Council in England fails to use new powers to block sloppy housing schemes | British news

Homebuilders reject substandard housing schemes with poor living conditions despite the fact that councils have the power to block them, according to new research.

The national planning policy framework was changed in July to allow for the refusal of “development that is not well designed”. A study by University College London showed that the Planning Inspectorate, which deals with homebuilders’ appeals, is now three times as likely to support advice that rejects developments for design reasons. But it also found that the vast majority of those blocked were in the southeast, suggesting that other places did not use the new powers.

Professor Matthew Carmona, who conducted the research, said that advice exhausted by austerity often lacked the internal design expertise to accommodate large developers with good resources.

“Local authorities in the south-east generally deal with more development and are more likely to have their own local design policies and hire urban designers. They are simply more geared to challenge developers, ”he said. “Councils in the Southwest, Midlands and North tend to see fewer developments and are more reluctant, and perhaps a little nervous, to call bad design.”

A survey last year showed that 41% of city councils do not employ any city designers and 76% lack access to architectural advice.

The change in the country’s planning rules was part of a package of measures that ministers claimed would ensure new housing was “beautiful and well-designed”. The government is setting up an “Office for Place” to help “communities promote development they find beautiful and reject what they find ugly”.

The report, published by the UCL-based Place Alliance, highlights 12 schemes that have been rejected due to design since July last year. The inspectorate found that proposals for an unattractive block of 15 apartments on the site of a demolished parking lot in Crawley, West Sussex, would offer “unsatisfactory living conditions.” Some apartments had limited natural light and the outdoor spaces were close to roads and railway lines. Others lacked privacy as the windows were next to people passing on a footbridge and close to cars queuing on a traffic turn system.

The inspectorate also supported the Braintree District Council’s efforts to block two estates on the outskirts of villages in Essex, where developers tried to squeeze a large number of houses in while scrubbing with houses nearby. Officials also dismissed an appeal regarding five tower blocks at the former Westferry newspaper printing house in east London. It was determined that the scheme – which led to a scandal over media mogul Richard Desmond’s contact with ministers tasked with planning decisions – would damage the appreciation of Greenwich’s World Heritage Site.

Carmona said major developers had had their will for decades, but the table began to turn. “Volume homebuilders have been able to get a lot of poor quality development past local authorities. But this research shows that councils can now be far more confident in their exercise of quality control,” he said.

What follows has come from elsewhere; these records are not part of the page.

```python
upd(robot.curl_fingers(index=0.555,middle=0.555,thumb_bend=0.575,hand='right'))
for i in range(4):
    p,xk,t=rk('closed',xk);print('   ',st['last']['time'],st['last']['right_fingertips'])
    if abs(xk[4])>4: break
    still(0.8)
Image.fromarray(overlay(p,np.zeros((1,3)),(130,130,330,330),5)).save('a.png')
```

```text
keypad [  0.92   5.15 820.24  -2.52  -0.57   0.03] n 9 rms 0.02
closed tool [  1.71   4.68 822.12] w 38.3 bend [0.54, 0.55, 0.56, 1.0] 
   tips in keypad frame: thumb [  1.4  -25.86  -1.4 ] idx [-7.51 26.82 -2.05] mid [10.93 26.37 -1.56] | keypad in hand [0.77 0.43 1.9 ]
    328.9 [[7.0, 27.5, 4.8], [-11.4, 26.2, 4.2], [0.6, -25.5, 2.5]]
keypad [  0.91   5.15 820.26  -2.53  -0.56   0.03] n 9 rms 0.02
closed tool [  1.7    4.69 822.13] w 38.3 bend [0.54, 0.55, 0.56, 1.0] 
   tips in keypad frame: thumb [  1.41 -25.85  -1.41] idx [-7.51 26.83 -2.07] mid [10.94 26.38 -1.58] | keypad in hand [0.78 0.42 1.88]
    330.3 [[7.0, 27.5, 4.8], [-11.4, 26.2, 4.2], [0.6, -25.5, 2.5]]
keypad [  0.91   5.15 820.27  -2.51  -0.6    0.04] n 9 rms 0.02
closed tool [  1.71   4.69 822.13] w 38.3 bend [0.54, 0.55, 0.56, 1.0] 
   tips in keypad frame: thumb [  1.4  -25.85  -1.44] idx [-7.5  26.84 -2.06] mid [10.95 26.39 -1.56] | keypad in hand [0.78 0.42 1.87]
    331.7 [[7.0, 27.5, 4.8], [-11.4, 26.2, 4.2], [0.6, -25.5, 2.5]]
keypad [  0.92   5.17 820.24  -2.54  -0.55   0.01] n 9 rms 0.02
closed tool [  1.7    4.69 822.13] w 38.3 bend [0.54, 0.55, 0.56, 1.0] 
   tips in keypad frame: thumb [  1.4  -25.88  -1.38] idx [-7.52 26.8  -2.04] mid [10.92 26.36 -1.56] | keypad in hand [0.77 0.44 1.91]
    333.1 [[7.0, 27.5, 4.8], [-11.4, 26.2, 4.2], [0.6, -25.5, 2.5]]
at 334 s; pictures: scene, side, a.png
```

Profits for the UK’s largest house builders continue to rise despite the fact that they routinely produce low – quality housing and have not met the UK’s estimated housing needs. UCL researchers rated three-quarters of major developments in the UK as “mediocre” or “poor” by 2020.

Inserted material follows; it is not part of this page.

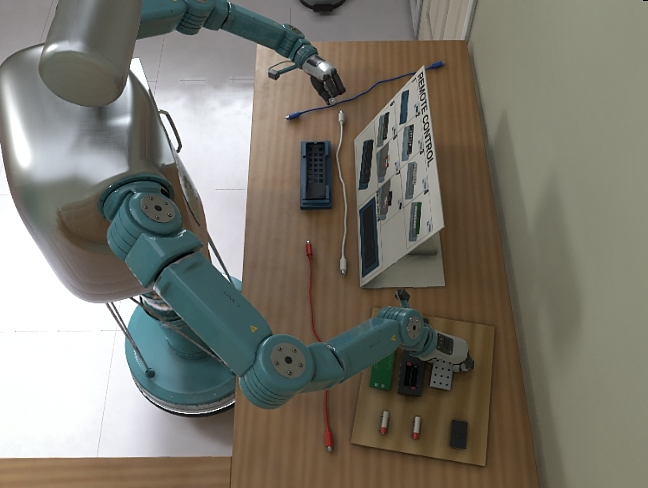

They found bland architecture, with estates dominated by access roads and parking lots at the expense of green spaces and playgrounds. Other shortcomings included few public transport links and lack of facilities such as shops, pubs and cafes.

Carmona said it was possible to increase the number of houses built without compromising on the design factors that allow a new community to flourish.

“We have a desperate need for housing, but that does not mean we have to build poorly designed, unsustainable places,” he said.